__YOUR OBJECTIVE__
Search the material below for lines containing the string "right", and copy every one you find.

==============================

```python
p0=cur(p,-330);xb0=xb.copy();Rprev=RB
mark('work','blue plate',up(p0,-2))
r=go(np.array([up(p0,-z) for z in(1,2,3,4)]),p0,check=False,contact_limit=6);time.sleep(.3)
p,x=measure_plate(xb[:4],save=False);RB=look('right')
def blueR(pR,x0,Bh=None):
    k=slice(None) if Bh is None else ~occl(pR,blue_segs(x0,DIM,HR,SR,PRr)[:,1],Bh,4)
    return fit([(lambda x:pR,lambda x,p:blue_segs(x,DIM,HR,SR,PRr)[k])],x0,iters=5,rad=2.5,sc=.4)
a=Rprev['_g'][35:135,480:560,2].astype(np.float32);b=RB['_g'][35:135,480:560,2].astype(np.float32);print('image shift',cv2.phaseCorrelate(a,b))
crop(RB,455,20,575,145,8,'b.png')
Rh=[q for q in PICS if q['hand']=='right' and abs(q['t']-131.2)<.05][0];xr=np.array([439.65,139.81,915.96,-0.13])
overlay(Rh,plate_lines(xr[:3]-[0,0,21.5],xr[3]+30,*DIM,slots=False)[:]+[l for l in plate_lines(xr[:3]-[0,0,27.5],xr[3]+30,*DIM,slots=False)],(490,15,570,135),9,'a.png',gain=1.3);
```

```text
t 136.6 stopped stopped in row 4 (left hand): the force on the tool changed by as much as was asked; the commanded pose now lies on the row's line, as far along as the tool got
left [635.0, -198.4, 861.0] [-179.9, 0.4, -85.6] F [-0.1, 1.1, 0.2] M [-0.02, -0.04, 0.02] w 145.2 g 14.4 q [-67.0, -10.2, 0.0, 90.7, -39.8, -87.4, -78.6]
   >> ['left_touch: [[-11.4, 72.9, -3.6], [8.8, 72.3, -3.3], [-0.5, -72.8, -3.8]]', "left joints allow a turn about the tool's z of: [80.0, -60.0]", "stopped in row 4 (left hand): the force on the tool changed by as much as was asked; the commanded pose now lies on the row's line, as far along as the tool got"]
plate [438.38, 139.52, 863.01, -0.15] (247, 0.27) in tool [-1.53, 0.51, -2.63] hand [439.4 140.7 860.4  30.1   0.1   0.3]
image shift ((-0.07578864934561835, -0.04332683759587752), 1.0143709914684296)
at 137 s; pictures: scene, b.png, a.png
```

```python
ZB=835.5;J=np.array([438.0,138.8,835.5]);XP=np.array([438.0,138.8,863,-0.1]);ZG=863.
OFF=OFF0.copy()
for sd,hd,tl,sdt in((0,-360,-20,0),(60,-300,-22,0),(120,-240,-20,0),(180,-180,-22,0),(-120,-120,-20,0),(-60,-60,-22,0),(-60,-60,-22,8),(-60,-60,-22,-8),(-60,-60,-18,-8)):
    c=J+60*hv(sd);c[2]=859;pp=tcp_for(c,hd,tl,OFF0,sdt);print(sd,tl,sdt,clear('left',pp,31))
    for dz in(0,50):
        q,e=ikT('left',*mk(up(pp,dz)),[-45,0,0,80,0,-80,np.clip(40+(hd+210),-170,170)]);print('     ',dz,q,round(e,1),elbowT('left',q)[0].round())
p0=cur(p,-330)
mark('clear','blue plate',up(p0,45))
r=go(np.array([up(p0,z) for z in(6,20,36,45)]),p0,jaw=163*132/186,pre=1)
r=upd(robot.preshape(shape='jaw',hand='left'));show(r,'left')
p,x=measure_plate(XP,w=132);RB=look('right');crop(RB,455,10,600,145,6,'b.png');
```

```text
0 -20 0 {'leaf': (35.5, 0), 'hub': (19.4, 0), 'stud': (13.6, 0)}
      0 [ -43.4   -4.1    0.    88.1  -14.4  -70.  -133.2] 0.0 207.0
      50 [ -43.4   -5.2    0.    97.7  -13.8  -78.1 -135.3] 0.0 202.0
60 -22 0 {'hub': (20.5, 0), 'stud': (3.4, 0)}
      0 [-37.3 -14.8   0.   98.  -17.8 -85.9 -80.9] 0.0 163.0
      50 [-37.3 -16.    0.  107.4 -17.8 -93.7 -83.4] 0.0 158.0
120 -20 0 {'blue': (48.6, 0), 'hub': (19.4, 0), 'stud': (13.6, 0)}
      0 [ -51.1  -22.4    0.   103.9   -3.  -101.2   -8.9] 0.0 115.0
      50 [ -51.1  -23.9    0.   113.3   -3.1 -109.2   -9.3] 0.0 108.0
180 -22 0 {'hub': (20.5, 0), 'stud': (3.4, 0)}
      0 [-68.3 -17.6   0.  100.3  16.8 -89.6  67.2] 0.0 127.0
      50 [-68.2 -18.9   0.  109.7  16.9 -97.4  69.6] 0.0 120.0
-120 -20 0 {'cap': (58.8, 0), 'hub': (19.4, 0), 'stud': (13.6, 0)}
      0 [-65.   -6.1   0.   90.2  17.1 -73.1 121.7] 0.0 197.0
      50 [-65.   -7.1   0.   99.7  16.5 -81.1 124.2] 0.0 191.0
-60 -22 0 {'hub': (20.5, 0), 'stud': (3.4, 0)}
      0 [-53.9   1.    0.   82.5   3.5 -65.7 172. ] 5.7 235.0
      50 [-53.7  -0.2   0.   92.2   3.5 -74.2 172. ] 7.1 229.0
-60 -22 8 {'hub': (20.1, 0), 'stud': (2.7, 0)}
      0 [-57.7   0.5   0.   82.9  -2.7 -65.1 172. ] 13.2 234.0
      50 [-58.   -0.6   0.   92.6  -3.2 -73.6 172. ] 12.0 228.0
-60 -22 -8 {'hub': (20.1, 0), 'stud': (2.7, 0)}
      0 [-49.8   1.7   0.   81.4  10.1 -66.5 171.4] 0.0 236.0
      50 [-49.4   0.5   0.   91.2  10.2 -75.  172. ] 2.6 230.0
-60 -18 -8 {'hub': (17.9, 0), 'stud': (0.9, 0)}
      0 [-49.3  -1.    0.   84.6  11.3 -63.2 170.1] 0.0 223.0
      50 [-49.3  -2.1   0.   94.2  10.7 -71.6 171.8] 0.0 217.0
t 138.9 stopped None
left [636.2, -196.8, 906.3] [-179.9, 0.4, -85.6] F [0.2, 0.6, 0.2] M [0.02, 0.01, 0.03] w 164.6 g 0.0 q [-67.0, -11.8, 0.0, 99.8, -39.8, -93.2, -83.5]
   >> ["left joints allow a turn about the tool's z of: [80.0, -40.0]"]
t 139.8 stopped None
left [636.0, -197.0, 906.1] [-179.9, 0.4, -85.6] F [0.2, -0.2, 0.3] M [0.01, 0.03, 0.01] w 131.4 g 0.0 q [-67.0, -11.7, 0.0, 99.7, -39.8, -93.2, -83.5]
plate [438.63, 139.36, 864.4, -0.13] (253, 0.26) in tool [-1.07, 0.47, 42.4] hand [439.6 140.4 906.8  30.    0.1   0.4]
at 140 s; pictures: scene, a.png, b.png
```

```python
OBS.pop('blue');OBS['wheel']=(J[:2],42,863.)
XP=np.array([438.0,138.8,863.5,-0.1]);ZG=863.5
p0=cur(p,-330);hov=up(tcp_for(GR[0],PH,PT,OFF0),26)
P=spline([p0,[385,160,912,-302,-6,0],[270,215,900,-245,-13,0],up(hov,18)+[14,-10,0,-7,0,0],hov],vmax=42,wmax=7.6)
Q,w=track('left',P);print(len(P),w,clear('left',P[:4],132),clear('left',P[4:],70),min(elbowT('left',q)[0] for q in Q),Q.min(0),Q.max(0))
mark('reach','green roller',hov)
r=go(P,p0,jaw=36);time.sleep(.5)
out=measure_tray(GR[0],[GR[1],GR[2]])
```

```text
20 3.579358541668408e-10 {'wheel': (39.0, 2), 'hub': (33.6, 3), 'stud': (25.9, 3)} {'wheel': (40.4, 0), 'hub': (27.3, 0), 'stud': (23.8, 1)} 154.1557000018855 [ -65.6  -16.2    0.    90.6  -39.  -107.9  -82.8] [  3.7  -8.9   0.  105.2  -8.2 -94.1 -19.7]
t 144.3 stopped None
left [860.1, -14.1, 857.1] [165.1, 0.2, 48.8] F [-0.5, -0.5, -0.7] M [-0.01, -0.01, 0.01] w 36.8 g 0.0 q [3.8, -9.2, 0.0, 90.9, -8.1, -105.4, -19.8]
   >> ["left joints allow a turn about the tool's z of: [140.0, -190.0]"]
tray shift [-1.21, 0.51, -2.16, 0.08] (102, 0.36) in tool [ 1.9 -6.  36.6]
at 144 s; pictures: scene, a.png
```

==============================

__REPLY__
p,x=measure_plate(xb[:4],save=False);RB=look('right')
Rh=[q for q in PICS if q['hand']=='right' and abs(q['t']-131.2)<.05][0];xr=np.array([439.65,139.81,915.96,-0.13])
p,x=measure_plate(XP,w=132);RB=look('right');crop(RB,455,10,600,145,6,'b.png');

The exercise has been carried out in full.